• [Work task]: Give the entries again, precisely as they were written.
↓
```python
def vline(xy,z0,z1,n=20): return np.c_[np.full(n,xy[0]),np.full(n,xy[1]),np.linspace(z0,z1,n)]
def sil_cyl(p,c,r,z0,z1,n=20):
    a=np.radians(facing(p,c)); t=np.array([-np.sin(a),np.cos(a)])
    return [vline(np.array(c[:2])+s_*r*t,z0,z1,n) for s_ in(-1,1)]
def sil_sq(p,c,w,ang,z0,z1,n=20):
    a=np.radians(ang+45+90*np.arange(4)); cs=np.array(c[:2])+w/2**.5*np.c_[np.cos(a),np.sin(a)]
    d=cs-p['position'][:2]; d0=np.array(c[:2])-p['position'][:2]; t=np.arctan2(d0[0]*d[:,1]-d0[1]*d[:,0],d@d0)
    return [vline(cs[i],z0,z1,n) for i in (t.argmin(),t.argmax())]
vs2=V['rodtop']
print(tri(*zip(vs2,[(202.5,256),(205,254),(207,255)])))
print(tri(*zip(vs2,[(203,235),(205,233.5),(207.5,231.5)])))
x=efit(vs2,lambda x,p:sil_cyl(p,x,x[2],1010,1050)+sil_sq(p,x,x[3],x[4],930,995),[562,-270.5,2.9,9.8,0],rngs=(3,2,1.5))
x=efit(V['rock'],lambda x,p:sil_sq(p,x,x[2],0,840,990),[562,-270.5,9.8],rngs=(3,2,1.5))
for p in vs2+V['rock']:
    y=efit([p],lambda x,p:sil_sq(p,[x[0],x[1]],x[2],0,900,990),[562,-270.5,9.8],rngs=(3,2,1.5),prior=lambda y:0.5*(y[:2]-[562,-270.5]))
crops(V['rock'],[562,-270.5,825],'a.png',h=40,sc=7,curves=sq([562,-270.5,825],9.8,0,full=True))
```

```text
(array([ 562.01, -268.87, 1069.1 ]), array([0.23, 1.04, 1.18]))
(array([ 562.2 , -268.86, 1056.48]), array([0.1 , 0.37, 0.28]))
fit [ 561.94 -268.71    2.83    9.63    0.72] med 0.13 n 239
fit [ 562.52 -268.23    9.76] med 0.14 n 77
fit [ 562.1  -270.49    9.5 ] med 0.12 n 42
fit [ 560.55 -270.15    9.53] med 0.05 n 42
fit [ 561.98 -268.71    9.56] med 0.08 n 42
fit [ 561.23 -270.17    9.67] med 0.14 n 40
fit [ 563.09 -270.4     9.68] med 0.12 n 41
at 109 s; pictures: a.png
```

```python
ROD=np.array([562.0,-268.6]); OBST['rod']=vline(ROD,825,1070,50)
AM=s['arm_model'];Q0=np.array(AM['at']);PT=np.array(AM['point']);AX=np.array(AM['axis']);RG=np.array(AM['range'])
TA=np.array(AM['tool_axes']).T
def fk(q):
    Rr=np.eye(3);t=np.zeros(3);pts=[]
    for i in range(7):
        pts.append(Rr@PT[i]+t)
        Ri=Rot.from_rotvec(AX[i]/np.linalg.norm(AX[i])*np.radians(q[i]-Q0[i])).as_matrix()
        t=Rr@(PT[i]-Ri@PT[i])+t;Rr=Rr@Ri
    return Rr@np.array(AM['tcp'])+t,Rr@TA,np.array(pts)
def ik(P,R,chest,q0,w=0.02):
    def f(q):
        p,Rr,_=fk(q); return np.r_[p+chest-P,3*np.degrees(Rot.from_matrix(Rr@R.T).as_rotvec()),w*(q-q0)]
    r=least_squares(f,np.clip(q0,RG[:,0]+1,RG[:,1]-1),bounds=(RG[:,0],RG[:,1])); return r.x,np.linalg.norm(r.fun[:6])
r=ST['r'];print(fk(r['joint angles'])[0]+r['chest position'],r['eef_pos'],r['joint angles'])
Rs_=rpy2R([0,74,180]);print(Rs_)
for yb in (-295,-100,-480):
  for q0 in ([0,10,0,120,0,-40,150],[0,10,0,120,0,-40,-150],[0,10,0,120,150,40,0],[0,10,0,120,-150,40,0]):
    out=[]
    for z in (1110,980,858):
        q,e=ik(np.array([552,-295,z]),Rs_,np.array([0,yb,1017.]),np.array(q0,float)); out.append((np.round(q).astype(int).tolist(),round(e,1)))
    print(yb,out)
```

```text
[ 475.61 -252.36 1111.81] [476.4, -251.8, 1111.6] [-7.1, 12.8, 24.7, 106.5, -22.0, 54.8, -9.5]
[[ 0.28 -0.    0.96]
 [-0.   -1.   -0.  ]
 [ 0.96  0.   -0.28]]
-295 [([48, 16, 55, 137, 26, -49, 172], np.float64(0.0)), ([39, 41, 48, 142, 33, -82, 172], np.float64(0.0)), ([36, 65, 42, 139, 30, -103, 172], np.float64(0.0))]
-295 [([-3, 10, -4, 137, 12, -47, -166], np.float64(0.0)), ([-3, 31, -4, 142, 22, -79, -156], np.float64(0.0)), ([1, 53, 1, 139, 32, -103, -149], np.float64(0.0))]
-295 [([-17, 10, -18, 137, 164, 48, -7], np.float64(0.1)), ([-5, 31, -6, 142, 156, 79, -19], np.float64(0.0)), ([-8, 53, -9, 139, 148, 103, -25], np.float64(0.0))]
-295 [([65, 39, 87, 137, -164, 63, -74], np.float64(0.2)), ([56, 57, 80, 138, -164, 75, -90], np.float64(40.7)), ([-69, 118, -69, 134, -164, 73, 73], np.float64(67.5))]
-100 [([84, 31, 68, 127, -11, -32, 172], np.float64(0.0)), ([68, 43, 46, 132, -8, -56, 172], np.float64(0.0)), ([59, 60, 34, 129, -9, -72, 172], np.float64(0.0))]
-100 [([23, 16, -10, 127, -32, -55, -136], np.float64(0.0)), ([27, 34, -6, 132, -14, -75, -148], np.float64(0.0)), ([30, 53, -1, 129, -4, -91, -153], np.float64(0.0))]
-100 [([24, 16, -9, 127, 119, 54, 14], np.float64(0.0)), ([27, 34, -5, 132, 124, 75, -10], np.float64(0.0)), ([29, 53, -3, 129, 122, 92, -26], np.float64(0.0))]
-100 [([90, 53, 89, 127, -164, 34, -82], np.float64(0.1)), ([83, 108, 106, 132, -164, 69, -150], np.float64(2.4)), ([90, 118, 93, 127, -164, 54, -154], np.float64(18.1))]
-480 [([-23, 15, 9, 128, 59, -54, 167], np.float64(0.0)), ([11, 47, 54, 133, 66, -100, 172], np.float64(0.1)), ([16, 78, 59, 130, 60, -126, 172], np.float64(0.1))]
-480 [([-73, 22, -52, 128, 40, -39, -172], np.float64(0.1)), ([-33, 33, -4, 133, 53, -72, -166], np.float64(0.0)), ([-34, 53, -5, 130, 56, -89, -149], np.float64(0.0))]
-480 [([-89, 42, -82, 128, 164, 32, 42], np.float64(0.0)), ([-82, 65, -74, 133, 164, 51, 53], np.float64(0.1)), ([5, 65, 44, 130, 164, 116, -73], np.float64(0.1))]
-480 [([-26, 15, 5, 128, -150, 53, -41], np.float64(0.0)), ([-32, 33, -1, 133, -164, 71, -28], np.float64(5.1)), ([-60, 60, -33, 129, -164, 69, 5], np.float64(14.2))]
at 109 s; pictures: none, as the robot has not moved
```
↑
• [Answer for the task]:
```python
def vline(xy,z0,z1,n=20): return np.c_[np.full(n,xy[0]),np.full(n,xy[1]),np.linspace(z0,z1,n)]
def sil_cyl(p,c,r,z0,z1,n=20):
    a=np.radians(facing(p,c)); t=np.array([-np.sin(a),np.cos(a)])
    return [vline(np.array(c[:2])+s_*r*t,z0,z1,n) for s_ in(-1,1)]
def sil_sq(p,c,w,ang,z0,z1,n=20):
    a=np.radians(ang+45+90*np.arange(4)); cs=np.array(c[:2])+w/2**.5*np.c_[np.cos(a),np.sin(a)]
    d=cs-p['position'][:2]; d0=np.array(c[:2])-p['position'][:2]; t=np.arctan2(d0[0]*d[:,1]-d0[1]*d[:,0],d@d0)
    return [vline(cs[i],z0,z1,n) for i in (t.argmin(),t.argmax())]
vs2=V['rodtop']
print(tri(*zip(vs2,[(202.5,256),(205,254),(207,255)])))
print(tri(*zip(vs2,[(203,235),(205,233.5),(207.5,231.5)])))
x=efit(vs2,lambda x,p:sil_cyl(p,x,x[2],1010,1050)+sil_sq(p,x,x[3],x[4],930,995),[562,-270.5,2.9,9.8,0],rngs=(3,2,1.5))
x=efit(V['rock'],lambda x,p:sil_sq(p,x,x[2],0,840,990),[562,-270.5,9.8],rngs=(3,2,1.5))
for p in vs2+V['rock']:
    y=efit([p],lambda x,p:sil_sq(p,[x[0],x[1]],x[2],0,900,990),[562,-270.5,9.8],rngs=(3,2,1.5),prior=lambda y:0.5*(y[:2]-[562,-270.5]))
crops(V['rock'],[562,-270.5,825],'a.png',h=40,sc=7,curves=sq([562,-270.5,825],9.8,0,full=True))
```

```text
(array([ 562.01, -268.87, 1069.1 ]), array([0.23, 1.04, 1.18]))
(array([ 562.2 , -268.86, 1056.48]), array([0.1 , 0.37, 0.28]))
fit [ 561.94 -268.71    2.83    9.63    0.72] med 0.13 n 239
fit [ 562.52 -268.23    9.76] med 0.14 n 77
fit [ 562.1  -270.49    9.5 ] med 0.12 n 42
fit [ 560.55 -270.15    9.53] med 0.05 n 42
fit [ 561.98 -268.71    9.56] med 0.08 n 42
fit [ 561.23 -270.17    9.67] med 0.14 n 40
fit [ 563.09 -270.4     9.68] med 0.12 n 41
at 109 s; pictures: a.png
```

```python
ROD=np.array([562.0,-268.6]); OBST['rod']=vline(ROD,825,1070,50)
AM=s['arm_model'];Q0=np.array(AM['at']);PT=np.array(AM['point']);AX=np.array(AM['axis']);RG=np.array(AM['range'])
TA=np.array(AM['tool_axes']).T
def fk(q):
    Rr=np.eye(3);t=np.zeros(3);pts=[]
    for i in range(7):
        pts.append(Rr@PT[i]+t)
        Ri=Rot.from_rotvec(AX[i]/np.linalg.norm(AX[i])*np.radians(q[i]-Q0[i])).as_matrix()
        t=Rr@(PT[i]-Ri@PT[i])+t;Rr=Rr@Ri
    return Rr@np.array(AM['tcp'])+t,Rr@TA,np.array(pts)
def ik(P,R,chest,q0,w=0.02):
    def f(q):
        p,Rr,_=fk(q); return np.r_[p+chest-P,3*np.degrees(Rot.from_matrix(Rr@R.T).as_rotvec()),w*(q-q0)]
    r=least_squares(f,np.clip(q0,RG[:,0]+1,RG[:,1]-1),bounds=(RG[:,0],RG[:,1])); return r.x,np.linalg.norm(r.fun[:6])
r=ST['r'];print(fk(r['joint angles'])[0]+r['chest position'],r['eef_pos'],r['joint angles'])
Rs_=rpy2R([0,74,180]);print(Rs_)
for yb in (-295,-100,-480):
  for q0 in ([0,10,0,120,0,-40,150],[0,10,0,120,0,-40,-150],[0,10,0,120,150,40,0],[0,10,0,120,-150,40,0]):
    out=[]
    for z in (1110,980,858):
        q,e=ik(np.array([552,-295,z]),Rs_,np.array([0,yb,1017.]),np.array(q0,float)); out.append((np.round(q).astype(int).tolist(),round(e,1)))
    print(yb,out)
```

```text
[ 475.61 -252.36 1111.81] [476.4, -251.8, 1111.6] [-7.1, 12.8, 24.7, 106.5, -22.0, 54.8, -9.5]
[[ 0.28 -0.    0.96]
 [-0.   -1.   -0.  ]
 [ 0.96  0.   -0.28]]
-295 [([48, 16, 55, 137, 26, -49, 172], np.float64(0.0)), ([39, 41, 48, 142, 33, -82, 172], np.float64(0.0)), ([36, 65, 42, 139, 30, -103, 172], np.float64(0.0))]
-295 [([-3, 10, -4, 137, 12, -47, -166], np.float64(0.0)), ([-3, 31, -4, 142, 22, -79, -156], np.float64(0.0)), ([1, 53, 1, 139, 32, -103, -149], np.float64(0.0))]
-295 [([-17, 10, -18, 137, 164, 48, -7], np.float64(0.1)), ([-5, 31, -6, 142, 156, 79, -19], np.float64(0.0)), ([-8, 53, -9, 139, 148, 103, -25], np.float64(0.0))]
-295 [([65, 39, 87, 137, -164, 63, -74], np.float64(0.2)), ([56, 57, 80, 138, -164, 75, -90], np.float64(40.7)), ([-69, 118, -69, 134, -164, 73, 73], np.float64(67.5))]
-100 [([84, 31, 68, 127, -11, -32, 172], np.float64(0.0)), ([68, 43, 46, 132, -8, -56, 172], np.float64(0.0)), ([59, 60, 34, 129, -9, -72, 172], np.float64(0.0))]
-100 [([23, 16, -10, 127, -32, -55, -136], np.float64(0.0)), ([27, 34, -6, 132, -14, -75, -148], np.float64(0.0)), ([30, 53, -1, 129, -4, -91, -153], np.float64(0.0))]
-100 [([24, 16, -9, 127, 119, 54, 14], np.float64(0.0)), ([27, 34, -5, 132, 124, 75, -10], np.float64(0.0)), ([29, 53, -3, 129, 122, 92, -26], np.float64(0.0))]
-100 [([90, 53, 89, 127, -164, 34, -82], np.float64(0.1)), ([83, 108, 106, 132, -164, 69, -150], np.float64(2.4)), ([90, 118, 93, 127, -164, 54, -154], np.float64(18.1))]
-480 [([-23, 15, 9, 128, 59, -54, 167], np.float64(0.0)), ([11, 47, 54, 133, 66, -100, 172], np.float64(0.1)), ([16, 78, 59, 130, 60, -126, 172], np.float64(0.1))]
-480 [([-73, 22, -52, 128, 40, -39, -172], np.float64(0.1)), ([-33, 33, -4, 133, 53, -72, -166], np.float64(0.0)), ([-34, 53, -5, 130, 56, -89, -149], np.float64(0.0))]
-480 [([-89, 42, -82, 128, 164, 32, 42], np.float64(0.0)), ([-82, 65, -74, 133, 164, 51, 53], np.float64(0.1)), ([5, 65, 44, 130, 164, 116, -73], np.float64(0.1))]
-480 [([-26, 15, 5, 128, -150, 53, -41], np.float64(0.0)), ([-32, 33, -1, 133, -164, 71, -28], np.float64(5.1)), ([-60, 60, -33, 129, -164, 69, 5], np.float64(14.2))]
at 109 s; pictures: none, as the robot has not moved
```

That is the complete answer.